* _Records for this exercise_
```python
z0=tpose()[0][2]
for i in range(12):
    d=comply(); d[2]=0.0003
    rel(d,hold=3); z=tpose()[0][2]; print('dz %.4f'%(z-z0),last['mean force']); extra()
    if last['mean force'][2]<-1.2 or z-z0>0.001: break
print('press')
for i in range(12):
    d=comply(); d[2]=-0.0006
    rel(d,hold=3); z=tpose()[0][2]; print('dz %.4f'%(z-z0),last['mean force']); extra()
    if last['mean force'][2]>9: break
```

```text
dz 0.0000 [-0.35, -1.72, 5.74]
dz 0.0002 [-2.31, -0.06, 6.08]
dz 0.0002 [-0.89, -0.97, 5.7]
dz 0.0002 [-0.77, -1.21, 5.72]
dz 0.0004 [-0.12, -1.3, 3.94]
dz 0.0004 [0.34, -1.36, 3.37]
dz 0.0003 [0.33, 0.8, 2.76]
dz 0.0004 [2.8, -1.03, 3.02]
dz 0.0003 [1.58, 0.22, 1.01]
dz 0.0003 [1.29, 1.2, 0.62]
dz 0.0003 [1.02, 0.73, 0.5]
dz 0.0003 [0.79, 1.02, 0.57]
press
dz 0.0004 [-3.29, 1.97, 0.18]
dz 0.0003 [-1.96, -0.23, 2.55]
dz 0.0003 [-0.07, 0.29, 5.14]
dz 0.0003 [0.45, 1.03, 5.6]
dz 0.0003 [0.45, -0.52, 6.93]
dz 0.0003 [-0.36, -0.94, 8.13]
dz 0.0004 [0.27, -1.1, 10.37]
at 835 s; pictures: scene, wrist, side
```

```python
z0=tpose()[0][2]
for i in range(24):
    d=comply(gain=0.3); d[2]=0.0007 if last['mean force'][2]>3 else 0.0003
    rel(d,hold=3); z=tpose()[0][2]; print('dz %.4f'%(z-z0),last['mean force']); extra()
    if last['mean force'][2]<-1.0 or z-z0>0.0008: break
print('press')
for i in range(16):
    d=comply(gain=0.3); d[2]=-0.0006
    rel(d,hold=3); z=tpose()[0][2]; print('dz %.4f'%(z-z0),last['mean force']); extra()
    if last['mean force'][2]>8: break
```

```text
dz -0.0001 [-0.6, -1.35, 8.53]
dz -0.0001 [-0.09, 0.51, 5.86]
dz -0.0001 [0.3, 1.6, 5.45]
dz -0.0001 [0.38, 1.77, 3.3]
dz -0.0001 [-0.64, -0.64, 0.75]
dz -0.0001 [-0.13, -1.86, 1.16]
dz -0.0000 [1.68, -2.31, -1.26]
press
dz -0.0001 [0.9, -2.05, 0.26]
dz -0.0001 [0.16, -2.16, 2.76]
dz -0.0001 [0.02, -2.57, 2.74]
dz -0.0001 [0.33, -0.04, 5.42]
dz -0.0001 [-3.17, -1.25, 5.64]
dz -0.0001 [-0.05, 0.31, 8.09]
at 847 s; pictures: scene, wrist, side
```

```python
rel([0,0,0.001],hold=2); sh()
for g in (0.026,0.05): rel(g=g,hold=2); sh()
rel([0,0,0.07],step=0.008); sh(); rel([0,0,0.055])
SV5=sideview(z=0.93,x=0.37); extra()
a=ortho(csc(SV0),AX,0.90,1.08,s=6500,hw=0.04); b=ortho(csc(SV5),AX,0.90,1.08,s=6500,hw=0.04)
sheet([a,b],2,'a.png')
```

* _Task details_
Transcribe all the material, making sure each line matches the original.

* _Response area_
```python
z0=tpose()[0][2]
for i in range(12):
    d=comply(); d[2]=0.0003
    rel(d,hold=3); z=tpose()[0][2]; print('dz %.4f'%(z-z0),last['mean force']); extra()
    if last['mean force'][2]<-1.2 or z-z0>0.001: break
print('press')
for i in range(12):
    d=comply(); d[2]=-0.0006
    rel(d,hold=3); z=tpose()[0][2]; print('dz %.4f'%(z-z0),last['mean force']); extra()
    if last['mean force'][2]>9: break
```

```text
dz 0.0000 [-0.35, -1.72, 5.74]
dz 0.0002 [-2.31, -0.06, 6.08]
dz 0.0002 [-0.89, -0.97, 5.7]
dz 0.0002 [-0.77, -1.21, 5.72]
dz 0.0004 [-0.12, -1.3, 3.94]
dz 0.0004 [0.34, -1.36, 3.37]
dz 0.0003 [0.33, 0.8, 2.76]
dz 0.0004 [2.8, -1.03, 3.02]
dz 0.0003 [1.58, 0.22, 1.01]
dz 0.0003 [1.29, 1.2, 0.62]
dz 0.0003 [1.02, 0.73, 0.5]
dz 0.0003 [0.79, 1.02, 0.57]
press
dz 0.0004 [-3.29, 1.97, 0.18]
dz 0.0003 [-1.96, -0.23, 2.55]
dz 0.0003 [-0.07, 0.29, 5.14]
dz 0.0003 [0.45, 1.03, 5.6]
dz 0.0003 [0.45, -0.52, 6.93]
dz 0.0003 [-0.36, -0.94, 8.13]
dz 0.0004 [0.27, -1.1, 10.37]
at 835 s; pictures: scene, wrist, side
```

```python
z0=tpose()[0][2]
for i in range(24):
    d=comply(gain=0.3); d[2]=0.0007 if last['mean force'][2]>3 else 0.0003
    rel(d,hold=3); z=tpose()[0][2]; print('dz %.4f'%(z-z0),last['mean force']); extra()
    if last['mean force'][2]<-1.0 or z-z0>0.0008: break
print('press')
for i in range(16):
    d=comply(gain=0.3); d[2]=-0.0006
    rel(d,hold=3); z=tpose()[0][2]; print('dz %.4f'%(z-z0),last['mean force']); extra()
    if last['mean force'][2]>8: break
```

```text
dz -0.0001 [-0.6, -1.35, 8.53]
dz -0.0001 [-0.09, 0.51, 5.86]
dz -0.0001 [0.3, 1.6, 5.45]
dz -0.0001 [0.38, 1.77, 3.3]
dz -0.0001 [-0.64, -0.64, 0.75]
dz -0.0001 [-0.13, -1.86, 1.16]
dz -0.0000 [1.68, -2.31, -1.26]
press
dz -0.0001 [0.9, -2.05, 0.26]
dz -0.0001 [0.16, -2.16, 2.76]
dz -0.0001 [0.02, -2.57, 2.74]
dz -0.0001 [0.33, -0.04, 5.42]
dz -0.0001 [-3.17, -1.25, 5.64]
dz -0.0001 [-0.05, 0.31, 8.09]
at 847 s; pictures: scene, wrist, side
```

```python
rel([0,0,0.001],hold=2); sh()
for g in (0.026,0.05): rel(g=g,hold=2); sh()
rel([0,0,0.07],step=0.008); sh(); rel([0,0,0.055])
SV5=sideview(z=0.93,x=0.37); extra()
a=ortho(csc(SV0),AX,0.90,1.08,s=6500,hw=0.04); b=ortho(csc(SV5),AX,0.90,1.08,s=6500,hw=0.04)
sheet([a,b],2,'a.png')
```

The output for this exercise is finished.